Hey peeps, a lot of things have happened since the last post which is why I haven't been on Live Journal in a long ass time. I'm going to fill all of you in for the most part but it's going to be a somewhat long entry so bear with me here. I've also done the commenting I could as far as I know and those that have removed me: Sorry I couldn't be on to update and comment. Shit happens and most of you that add/remove people are probably people that just want high numbers of comments and shit so fuck off To those that have kept me thanks for that, yeah I know I've been pretty bad with commenting and stuff but you all know why.

Everything with my friends have been somewhat okay, though a lot of people have given me a lot of disappointment issues. When someone does fail to meet certain expectations my effort levels does die a little for them. I've made some new friends and they've been good to me and it's hard since it has been a while since I've actually pushed for making new friends but the problem is I'm putting in 100% and my return rate is lower than 10% which is bad for me. I'm also tired of people blowing me off and I know I do that too but it's not like I purposely do it, I rarely do it so let me put it that way.

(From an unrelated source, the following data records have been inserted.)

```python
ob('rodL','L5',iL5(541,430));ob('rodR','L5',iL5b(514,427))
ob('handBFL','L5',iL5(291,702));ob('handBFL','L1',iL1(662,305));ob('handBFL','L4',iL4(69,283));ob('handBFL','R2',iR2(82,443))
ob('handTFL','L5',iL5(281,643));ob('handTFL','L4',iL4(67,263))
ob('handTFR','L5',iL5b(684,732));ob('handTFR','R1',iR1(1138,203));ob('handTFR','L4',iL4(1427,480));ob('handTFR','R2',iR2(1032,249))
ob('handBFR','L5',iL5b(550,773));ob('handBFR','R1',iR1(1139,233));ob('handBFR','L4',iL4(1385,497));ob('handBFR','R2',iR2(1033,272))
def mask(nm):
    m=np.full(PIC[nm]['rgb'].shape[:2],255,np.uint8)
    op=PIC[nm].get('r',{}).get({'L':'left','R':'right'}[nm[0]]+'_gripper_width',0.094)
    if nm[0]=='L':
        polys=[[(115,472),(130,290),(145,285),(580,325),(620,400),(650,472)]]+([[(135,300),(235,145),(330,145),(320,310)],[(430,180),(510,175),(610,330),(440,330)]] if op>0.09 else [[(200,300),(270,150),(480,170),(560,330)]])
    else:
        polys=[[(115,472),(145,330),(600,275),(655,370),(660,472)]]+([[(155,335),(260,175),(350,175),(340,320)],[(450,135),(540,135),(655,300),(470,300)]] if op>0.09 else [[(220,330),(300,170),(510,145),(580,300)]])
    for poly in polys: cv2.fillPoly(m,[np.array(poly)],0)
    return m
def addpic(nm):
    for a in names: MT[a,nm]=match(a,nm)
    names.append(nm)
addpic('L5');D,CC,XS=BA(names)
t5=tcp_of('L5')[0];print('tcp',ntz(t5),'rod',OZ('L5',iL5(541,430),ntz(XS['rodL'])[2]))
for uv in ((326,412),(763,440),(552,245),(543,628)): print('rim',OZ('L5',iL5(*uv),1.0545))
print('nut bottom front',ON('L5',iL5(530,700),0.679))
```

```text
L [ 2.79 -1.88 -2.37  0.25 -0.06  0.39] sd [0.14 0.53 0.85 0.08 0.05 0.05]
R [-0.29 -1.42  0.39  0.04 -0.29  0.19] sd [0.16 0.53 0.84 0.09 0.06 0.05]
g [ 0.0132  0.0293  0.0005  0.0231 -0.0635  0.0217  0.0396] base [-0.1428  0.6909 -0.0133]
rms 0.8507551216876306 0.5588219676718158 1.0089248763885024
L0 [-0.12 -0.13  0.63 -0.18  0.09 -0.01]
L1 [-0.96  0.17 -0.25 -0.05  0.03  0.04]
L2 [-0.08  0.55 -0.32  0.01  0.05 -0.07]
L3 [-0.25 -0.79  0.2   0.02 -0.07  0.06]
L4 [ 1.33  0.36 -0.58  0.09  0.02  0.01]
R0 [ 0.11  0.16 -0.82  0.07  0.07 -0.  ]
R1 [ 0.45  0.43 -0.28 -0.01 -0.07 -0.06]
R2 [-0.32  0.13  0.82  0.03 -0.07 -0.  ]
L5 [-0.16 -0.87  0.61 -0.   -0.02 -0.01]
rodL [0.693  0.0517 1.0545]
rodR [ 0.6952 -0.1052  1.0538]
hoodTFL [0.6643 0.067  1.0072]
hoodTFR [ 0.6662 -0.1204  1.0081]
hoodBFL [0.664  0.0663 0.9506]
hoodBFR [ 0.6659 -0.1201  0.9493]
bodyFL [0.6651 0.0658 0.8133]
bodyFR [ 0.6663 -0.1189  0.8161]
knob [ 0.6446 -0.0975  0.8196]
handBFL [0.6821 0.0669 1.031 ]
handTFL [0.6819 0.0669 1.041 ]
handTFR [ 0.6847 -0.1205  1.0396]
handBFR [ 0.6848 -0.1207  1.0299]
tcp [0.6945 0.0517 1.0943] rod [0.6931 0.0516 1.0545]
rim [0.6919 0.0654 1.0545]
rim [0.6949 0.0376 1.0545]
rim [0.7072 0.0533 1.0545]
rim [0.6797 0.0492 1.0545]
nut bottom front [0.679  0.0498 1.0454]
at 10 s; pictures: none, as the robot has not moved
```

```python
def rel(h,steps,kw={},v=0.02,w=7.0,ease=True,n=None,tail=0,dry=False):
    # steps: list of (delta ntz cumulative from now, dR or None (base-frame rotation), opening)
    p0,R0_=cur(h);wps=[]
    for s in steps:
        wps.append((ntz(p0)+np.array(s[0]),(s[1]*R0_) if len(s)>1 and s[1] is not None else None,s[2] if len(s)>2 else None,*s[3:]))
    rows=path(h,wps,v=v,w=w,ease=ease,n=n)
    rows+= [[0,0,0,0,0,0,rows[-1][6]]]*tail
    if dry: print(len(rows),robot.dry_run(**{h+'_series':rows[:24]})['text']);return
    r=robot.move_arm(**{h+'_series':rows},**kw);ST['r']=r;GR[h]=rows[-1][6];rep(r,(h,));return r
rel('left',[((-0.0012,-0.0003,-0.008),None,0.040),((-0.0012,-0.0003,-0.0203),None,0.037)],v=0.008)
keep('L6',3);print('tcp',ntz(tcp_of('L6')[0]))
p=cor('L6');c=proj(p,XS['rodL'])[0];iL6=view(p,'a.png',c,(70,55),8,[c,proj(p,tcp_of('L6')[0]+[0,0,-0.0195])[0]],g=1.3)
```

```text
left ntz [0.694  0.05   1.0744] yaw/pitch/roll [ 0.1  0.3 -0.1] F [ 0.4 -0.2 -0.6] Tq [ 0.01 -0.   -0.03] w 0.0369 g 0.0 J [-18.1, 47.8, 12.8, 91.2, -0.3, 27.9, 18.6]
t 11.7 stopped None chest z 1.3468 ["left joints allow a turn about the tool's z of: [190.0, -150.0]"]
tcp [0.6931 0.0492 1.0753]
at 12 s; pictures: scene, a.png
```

I think I have some sort of depression, I haven't been happy period. I get short burst of joy that last less than 24 hours. At the end of the day when all things are done I just get sad and upset. I refuse to go see any sort of doctor or whatever because of two reasons, I don't have health insurance and I don't want to be medicated. Mainly because I don't really believe in anti-depressants but that's just me. I can get through this crap on my own regardless of whatever is going on. I know why I'm depressed or think I know why. It's just the collaboration of my friends, my love life, my family, and how I think I'm going to fail at life. I think I'm going to fail as an accountant. Which is why I have this eBay thing going, it's my back up in case I fail out of school or something and it worries me. I've stepped up my game for the most part for school because my mom is working hard for me to be in school and I know the difficulties she's overcome in order to get me here and I don't want to waste that. I'm doing everything I can to help and support her right now but it's so hard. I hate my life so much right now, often times I just wish it would all just stop but I know I can't let it be that way because who would care for my friends and my family? That's what worries me.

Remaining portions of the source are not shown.